Fiona berdecak. Tangannya dengan cepat meraih pisau belati yang tersembunyi di gaun panjangnya. Dalam satu gerakan, darah segar keluar dari leher gadis itu hingga memuncratkannya ke segala arah. Gadis itu tewas seketika. Fiona menyeka airmata di mata mayat itu.
"Kau merusak dandananku, Jalang!"
Fiona mengumpat, sudah jenuh dan muak dengan tamu di hadapannya.
"Kau sungguh mengecewakanku," ujarnya sambil membuang pisau yang digunakan untuk membunuh gadis di depannya ke tempat sampah.
Di tempat sampah itu ada banyak pisau dengan darah yang telah mengering. Pisau-pisau itu telah berkarat, tetapi masih meninggalkan bau anyir yang amis, membuat orang biasa yang mencium baunyaakan muntah-muntah. Namun berbeda bagi kami. Bau kematian adalah sesuatu yang harus kami cium setiap hari untuk membuktikan jati diri.

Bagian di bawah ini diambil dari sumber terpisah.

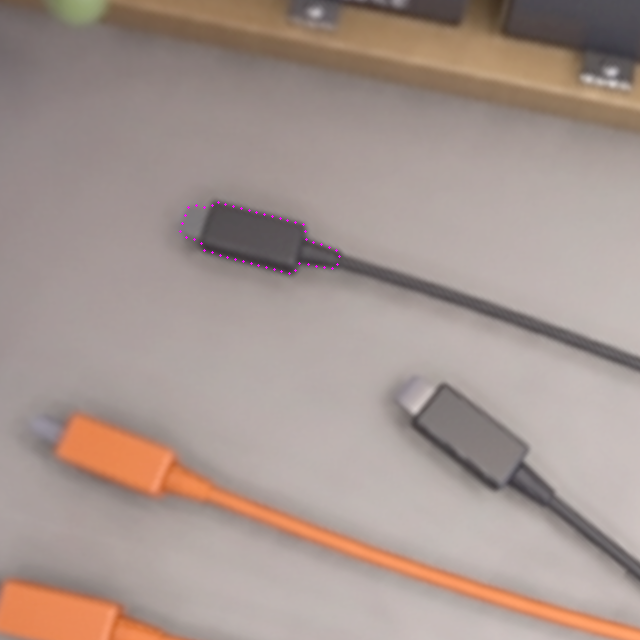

Fiona mulai melucuti baju gadis yang telah mati itu. Cewek gotik itu kemudian mengolesinya dengan alkohol. Dia mengambil kapak yang terletak di bawah tempat tidurnya kemudian beralih ke radio tua yang tergeletak diam di mejanya. Dinyalakannya radio usang itu dengan alunan lagu yang mellow dan menyayat hati. Fiona mulai memotong tubuh gadis itu menjadi 8 bagian. Dia mulai dari memenggal kepala gadis malang itu lalu beralih ke kedua tangan gadis itu. setelah itu ia potong kedua kakinya lalu dibagi lagi menjadi dua. Selesailah 'tahap awal' dari pembantaian Fiona.
Fiona masih menari-nari sembari memegang kepala gadis itu seolah sedang mengajaknya berdansa. Ia memeluk erat kepala itu di dadanya. Ketika lagu dari radio usang miliknya terhenti, ia menyeringai lalumelemparkan kepala itu ke tempat tidurnya.
"Itadakimasu," ujarnya dengan senyuman tipis tersungging dari kedua tepi bibirnya yang berwarna hitam legam.
Denis mengakhiri ceritanya, lalu menatapku dengan senyuman penuh arti, “Kamu tahu ini kisah siapa?”
Aku menggeleng, “Tebaklah!” pintanya.
“Kisahmu?” Aku menebak.
“Tidak, ini kisah ibumu,” katanya membuat pupil mataku melebar. “Dan rumah seperti istana ini adalah tempat di mana dia biasa membunuh.”
Aku menelan ludah. “Apa maksudmu?” Aku berpura-pura tidak mengerti.
“Semua keluargaku pembunuh Nisa, termasuk ayah, ibu dan kakakku.”
Aku membeku, paru-paruku mendadak seperti berhenti bernapas.
“Kamu tahu, darah psikopat akan selalu diwariskan,” katanya dengan senyuman terkembang, “Termasuk, jika kamu hamil nanti. Kamu akan melahirkan keturunan yang mewariskan darah seorang Psikopat, Nisa.”
“Tidak!!!! Aku tidak mau!!!”
Aku menjerit dengan segera, tidak terima sekaligus jijik. Namun Denis hanya tertawa terbahak lalu pergi meninggalkanku yang hanya bisa berbaring di kasur karena masih lemah dan tidak berdaya. Sialan. Apa maksud ucapannya barusan? Aku sama sekali tidak berniat memiliki anak darinya. Tidak sama sekali! Aku sama sekali tidak sudi!